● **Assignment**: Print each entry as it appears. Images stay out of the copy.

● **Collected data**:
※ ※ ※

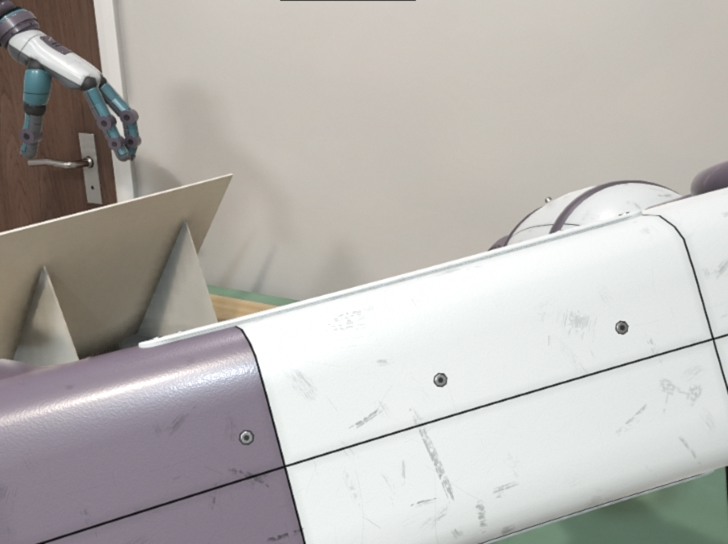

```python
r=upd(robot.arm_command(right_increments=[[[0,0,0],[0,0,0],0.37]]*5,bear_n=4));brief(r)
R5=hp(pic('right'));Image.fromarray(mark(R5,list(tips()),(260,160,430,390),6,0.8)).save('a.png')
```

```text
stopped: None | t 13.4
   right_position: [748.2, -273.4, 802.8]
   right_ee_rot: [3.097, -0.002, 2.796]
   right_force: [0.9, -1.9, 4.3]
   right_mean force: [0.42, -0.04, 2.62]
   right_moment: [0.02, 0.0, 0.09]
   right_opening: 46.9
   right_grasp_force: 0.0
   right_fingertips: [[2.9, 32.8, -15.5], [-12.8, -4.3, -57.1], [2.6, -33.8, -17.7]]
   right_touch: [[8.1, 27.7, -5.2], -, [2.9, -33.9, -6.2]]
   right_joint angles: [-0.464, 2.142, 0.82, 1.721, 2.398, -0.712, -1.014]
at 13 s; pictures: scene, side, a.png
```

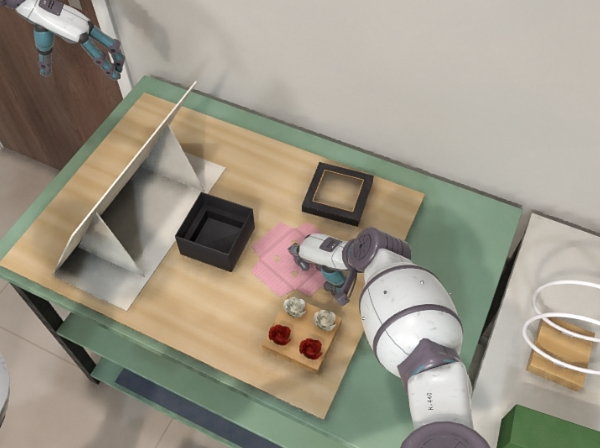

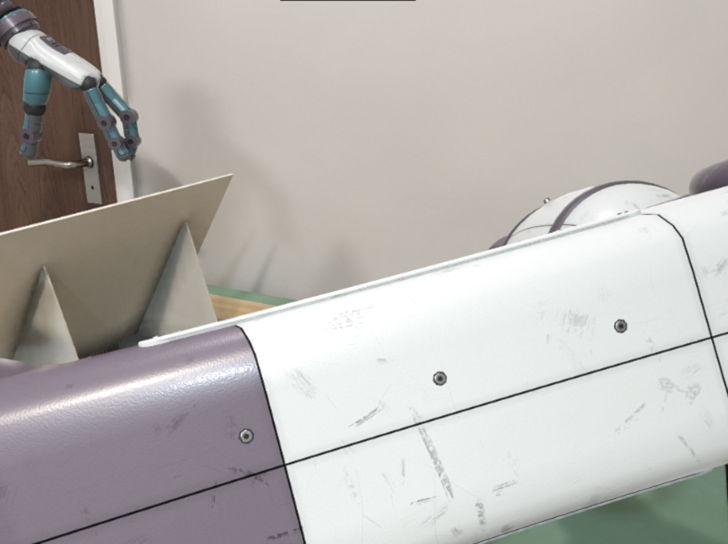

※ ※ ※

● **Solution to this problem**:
```python
r=upd(robot.arm_command(right_increments=[[[0,0,0],[0,0,0],0.37]]*5,bear_n=4));brief(r)
R5=hp(pic('right'));Image.fromarray(mark(R5,list(tips()),(260,160,430,390),6,0.8)).save('a.png')
```

```text
stopped: None | t 13.4
   right_position: [748.2, -273.4, 802.8]
   right_ee_rot: [3.097, -0.002, 2.796]
   right_force: [0.9, -1.9, 4.3]
   right_mean force: [0.42, -0.04, 2.62]
   right_moment: [0.02, 0.0, 0.09]
   right_opening: 46.9
   right_grasp_force: 0.0
   right_fingertips: [[2.9, 32.8, -15.5], [-12.8, -4.3, -57.1], [2.6, -33.8, -17.7]]
   right_touch: [[8.1, 27.7, -5.2], -, [2.9, -33.9, -6.2]]
   right_joint angles: [-0.464, 2.142, 0.82, 1.721, 2.398, -0.712, -1.014]
at 13 s; pictures: scene, side, a.png
```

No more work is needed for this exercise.